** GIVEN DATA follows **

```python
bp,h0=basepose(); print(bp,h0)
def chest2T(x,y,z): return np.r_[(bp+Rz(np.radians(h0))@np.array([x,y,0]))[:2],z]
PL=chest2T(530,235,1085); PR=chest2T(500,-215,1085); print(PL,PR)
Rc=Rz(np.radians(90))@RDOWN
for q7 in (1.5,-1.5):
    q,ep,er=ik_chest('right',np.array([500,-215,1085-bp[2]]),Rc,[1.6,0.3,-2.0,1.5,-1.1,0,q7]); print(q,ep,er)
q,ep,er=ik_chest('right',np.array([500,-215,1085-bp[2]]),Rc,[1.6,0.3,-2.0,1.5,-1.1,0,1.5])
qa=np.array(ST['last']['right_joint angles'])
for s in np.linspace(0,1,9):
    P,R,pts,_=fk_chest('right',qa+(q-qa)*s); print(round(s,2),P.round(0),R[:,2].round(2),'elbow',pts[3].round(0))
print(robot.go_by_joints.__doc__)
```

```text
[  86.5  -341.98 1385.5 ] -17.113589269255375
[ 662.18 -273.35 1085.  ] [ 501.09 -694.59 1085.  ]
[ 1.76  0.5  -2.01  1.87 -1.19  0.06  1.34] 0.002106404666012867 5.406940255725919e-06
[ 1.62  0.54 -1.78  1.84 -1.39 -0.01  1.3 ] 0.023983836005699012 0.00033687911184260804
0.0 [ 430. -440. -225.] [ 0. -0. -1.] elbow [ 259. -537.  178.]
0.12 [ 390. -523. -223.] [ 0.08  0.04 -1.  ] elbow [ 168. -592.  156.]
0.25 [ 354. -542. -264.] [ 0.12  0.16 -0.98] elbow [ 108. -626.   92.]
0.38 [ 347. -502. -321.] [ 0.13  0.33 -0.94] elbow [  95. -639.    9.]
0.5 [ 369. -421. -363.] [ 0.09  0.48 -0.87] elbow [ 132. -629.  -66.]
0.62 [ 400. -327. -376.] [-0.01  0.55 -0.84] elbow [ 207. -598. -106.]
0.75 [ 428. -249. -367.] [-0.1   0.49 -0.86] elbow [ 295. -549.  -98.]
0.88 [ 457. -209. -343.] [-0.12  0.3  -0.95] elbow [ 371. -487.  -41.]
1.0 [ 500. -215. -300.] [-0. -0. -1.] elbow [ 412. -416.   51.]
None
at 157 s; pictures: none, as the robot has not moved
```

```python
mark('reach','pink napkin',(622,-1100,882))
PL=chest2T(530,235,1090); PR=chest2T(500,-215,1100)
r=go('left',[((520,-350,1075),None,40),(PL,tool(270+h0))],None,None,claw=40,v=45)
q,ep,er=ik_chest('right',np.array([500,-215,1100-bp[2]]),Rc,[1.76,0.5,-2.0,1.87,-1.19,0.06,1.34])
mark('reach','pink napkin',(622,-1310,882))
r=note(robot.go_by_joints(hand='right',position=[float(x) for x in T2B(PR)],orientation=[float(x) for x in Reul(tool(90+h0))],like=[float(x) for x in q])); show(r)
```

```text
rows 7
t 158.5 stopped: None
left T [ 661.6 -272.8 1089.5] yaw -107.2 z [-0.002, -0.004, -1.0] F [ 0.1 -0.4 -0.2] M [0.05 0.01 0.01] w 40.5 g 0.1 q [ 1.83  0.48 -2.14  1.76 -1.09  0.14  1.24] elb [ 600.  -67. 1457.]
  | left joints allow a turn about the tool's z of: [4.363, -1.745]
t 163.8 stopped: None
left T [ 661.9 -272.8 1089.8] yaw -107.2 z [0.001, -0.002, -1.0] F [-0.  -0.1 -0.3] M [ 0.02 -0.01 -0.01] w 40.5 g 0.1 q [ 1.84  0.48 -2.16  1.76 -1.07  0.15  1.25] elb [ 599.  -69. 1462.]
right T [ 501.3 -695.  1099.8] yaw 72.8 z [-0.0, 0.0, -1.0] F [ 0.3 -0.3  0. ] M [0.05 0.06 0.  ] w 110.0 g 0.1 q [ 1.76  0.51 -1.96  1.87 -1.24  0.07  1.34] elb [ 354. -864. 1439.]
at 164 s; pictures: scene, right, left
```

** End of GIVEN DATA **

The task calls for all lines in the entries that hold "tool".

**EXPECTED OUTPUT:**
r=go('left',[((520,-350,1075),None,40),(PL,tool(270+h0))],None,None,claw=40,v=45)
r=note(robot.go_by_joints(hand='right',position=[float(x) for x in T2B(PR)],orientation=[float(x) for x in Reul(tool(90+h0))],like=[float(x) for x in q])); show(r)
  | left joints allow a turn about the tool's z of: [4.363, -1.745]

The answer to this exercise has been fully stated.